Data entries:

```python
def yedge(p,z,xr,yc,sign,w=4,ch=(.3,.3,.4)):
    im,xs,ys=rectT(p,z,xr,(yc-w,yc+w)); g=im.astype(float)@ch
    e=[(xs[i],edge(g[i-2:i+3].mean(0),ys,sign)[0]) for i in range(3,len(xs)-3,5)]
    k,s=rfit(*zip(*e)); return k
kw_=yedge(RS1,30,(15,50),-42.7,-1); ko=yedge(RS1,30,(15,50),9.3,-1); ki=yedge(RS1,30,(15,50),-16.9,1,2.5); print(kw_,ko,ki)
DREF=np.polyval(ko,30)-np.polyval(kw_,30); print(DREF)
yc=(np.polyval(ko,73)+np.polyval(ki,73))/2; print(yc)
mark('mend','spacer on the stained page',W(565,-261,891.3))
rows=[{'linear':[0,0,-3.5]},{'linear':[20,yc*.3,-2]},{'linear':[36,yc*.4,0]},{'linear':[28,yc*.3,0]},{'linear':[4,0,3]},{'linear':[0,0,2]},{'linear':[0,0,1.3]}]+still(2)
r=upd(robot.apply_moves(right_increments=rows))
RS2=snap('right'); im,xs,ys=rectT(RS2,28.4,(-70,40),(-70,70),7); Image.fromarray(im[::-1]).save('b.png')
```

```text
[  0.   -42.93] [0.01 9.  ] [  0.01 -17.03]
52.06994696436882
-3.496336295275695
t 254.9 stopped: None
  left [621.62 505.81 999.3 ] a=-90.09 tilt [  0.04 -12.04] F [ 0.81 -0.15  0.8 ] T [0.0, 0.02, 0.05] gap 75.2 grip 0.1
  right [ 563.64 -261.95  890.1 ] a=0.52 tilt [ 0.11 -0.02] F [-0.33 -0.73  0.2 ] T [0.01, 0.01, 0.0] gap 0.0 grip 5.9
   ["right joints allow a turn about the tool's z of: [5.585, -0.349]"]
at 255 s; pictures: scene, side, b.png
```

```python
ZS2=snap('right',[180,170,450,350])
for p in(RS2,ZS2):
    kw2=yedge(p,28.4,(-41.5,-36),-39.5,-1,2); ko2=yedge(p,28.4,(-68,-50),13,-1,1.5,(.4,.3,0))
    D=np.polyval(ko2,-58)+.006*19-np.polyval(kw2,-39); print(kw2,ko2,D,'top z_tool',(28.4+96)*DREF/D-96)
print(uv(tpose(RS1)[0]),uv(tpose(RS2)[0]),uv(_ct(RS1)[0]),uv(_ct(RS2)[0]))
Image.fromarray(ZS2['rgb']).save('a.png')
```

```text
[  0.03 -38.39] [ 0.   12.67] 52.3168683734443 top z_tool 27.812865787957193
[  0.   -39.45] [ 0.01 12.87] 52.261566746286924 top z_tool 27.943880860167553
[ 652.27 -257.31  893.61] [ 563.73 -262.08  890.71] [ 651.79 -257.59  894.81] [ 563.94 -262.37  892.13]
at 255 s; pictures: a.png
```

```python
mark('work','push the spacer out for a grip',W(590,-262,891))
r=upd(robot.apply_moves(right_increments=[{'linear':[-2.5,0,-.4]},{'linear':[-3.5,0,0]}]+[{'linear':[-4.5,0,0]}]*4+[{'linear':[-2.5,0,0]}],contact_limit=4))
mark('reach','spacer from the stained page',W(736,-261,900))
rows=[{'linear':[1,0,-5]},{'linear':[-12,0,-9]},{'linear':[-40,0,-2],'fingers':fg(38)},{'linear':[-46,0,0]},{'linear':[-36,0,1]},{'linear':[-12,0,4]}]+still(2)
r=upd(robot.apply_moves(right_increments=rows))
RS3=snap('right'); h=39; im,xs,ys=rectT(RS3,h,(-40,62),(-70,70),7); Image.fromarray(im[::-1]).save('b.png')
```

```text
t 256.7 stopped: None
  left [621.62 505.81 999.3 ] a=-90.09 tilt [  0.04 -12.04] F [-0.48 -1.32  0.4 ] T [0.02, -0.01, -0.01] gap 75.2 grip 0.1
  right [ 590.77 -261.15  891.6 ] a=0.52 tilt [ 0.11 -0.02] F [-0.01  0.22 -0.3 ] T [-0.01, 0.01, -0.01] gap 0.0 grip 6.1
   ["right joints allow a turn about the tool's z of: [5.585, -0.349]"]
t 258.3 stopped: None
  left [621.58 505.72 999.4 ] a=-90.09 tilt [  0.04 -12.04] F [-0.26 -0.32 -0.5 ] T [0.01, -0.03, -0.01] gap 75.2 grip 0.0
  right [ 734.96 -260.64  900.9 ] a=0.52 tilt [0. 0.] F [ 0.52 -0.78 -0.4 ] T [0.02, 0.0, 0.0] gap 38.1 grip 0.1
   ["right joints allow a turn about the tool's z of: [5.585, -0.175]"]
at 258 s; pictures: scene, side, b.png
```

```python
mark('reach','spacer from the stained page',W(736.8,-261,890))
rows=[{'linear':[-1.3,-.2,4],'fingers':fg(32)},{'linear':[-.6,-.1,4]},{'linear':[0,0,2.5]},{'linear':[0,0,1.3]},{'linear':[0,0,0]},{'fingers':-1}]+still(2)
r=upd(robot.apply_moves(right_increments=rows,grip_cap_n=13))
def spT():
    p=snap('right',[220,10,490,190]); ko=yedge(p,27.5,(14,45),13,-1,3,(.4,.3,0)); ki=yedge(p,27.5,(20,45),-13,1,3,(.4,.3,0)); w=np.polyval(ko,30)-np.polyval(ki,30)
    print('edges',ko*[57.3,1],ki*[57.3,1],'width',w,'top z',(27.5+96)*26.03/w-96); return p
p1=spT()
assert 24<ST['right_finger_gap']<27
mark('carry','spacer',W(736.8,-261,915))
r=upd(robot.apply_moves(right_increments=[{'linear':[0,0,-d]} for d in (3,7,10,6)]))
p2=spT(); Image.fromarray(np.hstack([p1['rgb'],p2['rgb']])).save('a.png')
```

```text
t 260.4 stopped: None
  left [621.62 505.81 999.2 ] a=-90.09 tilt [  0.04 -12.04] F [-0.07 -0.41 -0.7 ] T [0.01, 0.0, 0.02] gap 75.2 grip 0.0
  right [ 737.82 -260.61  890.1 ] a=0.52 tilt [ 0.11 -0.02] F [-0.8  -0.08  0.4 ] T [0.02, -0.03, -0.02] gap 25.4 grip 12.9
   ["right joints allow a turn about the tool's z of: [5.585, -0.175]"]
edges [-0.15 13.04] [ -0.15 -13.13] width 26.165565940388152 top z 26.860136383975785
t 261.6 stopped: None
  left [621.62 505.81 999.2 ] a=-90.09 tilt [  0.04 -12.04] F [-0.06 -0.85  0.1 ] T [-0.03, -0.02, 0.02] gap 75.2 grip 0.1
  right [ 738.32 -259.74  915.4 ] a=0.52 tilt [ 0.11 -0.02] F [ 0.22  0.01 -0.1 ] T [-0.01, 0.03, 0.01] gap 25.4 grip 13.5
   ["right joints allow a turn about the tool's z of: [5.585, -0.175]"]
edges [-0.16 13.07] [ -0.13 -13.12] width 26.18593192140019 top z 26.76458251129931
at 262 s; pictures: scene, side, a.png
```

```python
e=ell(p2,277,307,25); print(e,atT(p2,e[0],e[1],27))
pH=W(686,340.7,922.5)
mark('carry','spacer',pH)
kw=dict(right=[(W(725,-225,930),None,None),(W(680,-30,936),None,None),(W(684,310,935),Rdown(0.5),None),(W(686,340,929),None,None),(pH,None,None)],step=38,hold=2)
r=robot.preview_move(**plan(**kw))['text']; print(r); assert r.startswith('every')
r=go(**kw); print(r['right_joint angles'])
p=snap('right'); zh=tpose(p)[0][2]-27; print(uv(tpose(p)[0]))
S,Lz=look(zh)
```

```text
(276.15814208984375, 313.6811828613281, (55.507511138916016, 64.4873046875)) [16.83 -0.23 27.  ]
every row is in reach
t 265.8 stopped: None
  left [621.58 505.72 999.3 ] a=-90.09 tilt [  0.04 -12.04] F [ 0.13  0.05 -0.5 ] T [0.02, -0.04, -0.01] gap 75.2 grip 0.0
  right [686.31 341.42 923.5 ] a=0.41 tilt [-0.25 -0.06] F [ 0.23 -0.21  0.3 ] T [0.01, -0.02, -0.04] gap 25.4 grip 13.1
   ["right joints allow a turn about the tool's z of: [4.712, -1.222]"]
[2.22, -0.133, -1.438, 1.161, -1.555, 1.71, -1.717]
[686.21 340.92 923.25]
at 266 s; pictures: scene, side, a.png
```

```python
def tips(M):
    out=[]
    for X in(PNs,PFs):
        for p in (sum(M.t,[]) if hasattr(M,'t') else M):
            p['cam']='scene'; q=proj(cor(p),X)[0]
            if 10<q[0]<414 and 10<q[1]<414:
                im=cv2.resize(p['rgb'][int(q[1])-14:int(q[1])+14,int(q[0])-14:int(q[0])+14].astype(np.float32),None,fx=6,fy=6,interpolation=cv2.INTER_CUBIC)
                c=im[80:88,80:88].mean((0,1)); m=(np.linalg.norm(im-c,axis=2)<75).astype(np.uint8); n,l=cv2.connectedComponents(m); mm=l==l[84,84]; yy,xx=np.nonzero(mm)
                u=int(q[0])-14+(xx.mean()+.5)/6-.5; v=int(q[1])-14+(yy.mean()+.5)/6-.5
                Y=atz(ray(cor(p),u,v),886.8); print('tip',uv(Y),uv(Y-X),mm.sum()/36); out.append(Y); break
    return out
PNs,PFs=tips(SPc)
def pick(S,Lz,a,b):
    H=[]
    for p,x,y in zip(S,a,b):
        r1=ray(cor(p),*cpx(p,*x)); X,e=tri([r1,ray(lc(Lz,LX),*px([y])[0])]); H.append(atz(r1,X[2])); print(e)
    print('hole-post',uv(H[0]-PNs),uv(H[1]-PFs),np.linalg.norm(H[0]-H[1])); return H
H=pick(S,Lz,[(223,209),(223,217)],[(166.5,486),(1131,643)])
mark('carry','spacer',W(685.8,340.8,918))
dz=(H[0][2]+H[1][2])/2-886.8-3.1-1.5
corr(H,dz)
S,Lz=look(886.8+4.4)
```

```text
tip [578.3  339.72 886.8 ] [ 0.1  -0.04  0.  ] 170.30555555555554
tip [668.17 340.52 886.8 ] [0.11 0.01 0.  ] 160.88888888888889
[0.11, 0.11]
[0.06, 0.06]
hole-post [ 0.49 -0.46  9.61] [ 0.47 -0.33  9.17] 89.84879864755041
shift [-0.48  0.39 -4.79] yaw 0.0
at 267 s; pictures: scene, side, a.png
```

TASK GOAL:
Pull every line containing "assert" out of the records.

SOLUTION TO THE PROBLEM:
assert 24<ST['right_finger_gap']<27
r=robot.preview_move(**plan(**kw))['text']; print(r); assert r.startswith('every')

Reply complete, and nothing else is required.